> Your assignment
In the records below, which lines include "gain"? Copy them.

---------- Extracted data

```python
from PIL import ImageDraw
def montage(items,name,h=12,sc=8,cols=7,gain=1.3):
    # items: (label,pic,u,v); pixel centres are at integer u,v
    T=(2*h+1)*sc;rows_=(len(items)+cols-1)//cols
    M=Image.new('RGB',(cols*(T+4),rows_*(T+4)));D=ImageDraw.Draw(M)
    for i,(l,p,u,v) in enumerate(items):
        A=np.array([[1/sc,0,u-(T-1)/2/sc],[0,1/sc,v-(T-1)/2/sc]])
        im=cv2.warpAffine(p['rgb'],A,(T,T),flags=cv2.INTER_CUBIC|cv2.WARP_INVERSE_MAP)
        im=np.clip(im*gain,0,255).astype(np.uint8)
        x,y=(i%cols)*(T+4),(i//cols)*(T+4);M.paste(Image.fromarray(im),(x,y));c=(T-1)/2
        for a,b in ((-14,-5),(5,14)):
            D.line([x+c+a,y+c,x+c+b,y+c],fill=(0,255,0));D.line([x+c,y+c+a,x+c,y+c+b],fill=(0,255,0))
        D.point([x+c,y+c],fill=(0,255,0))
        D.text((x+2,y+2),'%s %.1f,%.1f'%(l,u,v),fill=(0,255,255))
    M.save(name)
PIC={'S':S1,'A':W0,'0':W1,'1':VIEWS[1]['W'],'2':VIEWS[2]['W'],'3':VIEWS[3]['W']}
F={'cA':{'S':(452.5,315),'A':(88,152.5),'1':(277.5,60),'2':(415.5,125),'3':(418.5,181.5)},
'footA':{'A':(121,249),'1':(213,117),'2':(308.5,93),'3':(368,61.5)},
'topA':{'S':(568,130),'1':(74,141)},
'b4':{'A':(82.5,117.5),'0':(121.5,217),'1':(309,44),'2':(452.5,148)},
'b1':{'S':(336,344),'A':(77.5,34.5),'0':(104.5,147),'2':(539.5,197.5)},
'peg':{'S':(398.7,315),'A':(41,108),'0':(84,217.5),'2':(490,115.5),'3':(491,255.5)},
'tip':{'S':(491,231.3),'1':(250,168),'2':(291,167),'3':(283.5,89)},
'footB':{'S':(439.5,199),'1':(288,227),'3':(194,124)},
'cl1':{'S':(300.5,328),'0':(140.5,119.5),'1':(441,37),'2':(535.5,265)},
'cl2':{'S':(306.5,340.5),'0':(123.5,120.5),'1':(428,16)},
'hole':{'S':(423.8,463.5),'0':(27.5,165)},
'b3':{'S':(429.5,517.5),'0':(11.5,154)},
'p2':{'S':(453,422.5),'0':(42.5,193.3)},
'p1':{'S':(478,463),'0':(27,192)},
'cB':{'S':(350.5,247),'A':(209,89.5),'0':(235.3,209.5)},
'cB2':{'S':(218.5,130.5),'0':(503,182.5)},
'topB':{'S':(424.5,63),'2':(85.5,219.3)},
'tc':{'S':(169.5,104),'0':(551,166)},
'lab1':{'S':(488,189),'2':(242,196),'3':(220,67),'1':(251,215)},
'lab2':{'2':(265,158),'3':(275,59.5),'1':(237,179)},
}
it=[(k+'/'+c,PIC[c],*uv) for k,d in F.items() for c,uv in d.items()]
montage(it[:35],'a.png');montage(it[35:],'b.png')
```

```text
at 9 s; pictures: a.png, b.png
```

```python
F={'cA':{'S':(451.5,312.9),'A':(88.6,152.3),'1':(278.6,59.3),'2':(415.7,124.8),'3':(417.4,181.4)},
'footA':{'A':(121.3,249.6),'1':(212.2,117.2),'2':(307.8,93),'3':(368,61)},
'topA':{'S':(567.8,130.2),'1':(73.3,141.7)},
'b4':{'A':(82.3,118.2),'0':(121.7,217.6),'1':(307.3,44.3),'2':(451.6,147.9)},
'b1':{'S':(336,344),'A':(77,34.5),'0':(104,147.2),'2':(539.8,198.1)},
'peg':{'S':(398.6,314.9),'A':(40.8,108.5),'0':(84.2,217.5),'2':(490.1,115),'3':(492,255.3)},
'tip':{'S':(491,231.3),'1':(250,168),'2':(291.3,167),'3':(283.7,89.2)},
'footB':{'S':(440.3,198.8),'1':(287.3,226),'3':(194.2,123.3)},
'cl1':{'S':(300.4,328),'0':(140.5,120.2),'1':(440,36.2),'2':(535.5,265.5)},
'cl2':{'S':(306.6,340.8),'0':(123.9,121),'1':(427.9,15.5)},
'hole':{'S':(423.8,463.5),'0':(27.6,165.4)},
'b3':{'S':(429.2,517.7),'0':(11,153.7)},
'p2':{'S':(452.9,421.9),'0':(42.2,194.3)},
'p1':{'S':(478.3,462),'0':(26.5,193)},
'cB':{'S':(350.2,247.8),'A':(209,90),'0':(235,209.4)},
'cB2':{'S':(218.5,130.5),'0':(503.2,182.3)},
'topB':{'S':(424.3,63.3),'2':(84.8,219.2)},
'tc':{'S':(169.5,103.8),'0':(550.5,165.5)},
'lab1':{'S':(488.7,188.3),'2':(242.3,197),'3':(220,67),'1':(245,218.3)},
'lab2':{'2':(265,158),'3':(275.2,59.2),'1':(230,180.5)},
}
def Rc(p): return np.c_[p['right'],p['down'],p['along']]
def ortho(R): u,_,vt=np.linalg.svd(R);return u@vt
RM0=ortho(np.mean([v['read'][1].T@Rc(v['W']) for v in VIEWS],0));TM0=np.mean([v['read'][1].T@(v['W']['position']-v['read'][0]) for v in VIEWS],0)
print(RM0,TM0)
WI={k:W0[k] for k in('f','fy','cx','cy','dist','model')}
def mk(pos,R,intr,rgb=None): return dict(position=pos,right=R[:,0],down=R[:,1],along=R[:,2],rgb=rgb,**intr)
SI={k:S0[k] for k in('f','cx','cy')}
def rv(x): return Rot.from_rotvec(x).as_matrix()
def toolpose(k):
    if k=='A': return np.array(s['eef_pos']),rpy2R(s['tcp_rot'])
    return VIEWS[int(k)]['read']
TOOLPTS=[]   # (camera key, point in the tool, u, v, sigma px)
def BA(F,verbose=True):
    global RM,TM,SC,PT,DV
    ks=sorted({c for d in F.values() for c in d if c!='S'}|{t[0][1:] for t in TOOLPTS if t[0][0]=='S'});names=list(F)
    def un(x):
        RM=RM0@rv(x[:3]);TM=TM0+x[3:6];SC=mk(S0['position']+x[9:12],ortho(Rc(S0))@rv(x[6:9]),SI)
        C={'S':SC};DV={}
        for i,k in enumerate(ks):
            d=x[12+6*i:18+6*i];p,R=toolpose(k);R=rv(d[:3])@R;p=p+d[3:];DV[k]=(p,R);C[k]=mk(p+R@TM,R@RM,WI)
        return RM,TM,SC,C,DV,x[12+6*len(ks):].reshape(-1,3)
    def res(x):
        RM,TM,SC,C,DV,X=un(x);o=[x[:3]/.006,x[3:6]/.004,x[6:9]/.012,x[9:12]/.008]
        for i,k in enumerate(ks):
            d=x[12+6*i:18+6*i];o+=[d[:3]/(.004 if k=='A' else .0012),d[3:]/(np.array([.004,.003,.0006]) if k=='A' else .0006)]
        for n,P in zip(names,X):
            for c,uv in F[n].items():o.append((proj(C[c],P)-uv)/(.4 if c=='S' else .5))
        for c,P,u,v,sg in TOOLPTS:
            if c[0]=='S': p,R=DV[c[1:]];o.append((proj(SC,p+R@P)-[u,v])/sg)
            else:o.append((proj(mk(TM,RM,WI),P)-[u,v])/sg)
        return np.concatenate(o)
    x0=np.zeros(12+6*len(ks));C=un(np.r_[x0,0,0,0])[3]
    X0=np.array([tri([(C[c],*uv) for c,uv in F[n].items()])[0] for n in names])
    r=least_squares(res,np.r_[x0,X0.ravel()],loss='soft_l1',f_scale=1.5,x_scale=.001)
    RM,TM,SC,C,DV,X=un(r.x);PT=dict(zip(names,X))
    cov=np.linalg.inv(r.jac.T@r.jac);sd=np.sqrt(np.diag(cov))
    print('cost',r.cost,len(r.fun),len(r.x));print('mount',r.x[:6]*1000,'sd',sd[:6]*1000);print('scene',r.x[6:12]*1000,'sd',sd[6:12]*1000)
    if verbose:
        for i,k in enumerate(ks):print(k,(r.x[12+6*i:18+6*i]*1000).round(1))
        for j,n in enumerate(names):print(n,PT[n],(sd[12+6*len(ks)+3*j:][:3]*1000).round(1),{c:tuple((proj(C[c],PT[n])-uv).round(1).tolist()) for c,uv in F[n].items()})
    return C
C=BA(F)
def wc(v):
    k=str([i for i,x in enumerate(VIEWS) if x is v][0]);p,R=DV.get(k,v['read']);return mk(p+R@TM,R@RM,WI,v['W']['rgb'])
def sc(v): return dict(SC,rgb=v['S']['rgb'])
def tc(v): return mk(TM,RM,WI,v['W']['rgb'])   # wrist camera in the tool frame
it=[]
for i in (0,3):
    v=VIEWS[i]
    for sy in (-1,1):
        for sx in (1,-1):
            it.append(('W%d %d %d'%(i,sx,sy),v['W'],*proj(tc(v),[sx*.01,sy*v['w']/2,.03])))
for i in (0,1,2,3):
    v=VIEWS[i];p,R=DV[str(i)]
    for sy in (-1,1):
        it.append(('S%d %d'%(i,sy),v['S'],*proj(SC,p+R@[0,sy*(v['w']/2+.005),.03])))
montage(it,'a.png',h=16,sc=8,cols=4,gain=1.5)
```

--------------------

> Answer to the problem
def montage(items,name,h=12,sc=8,cols=7,gain=1.3):
        im=np.clip(im*gain,0,255).astype(np.uint8)
montage(it,'a.png',h=16,sc=8,cols=4,gain=1.5)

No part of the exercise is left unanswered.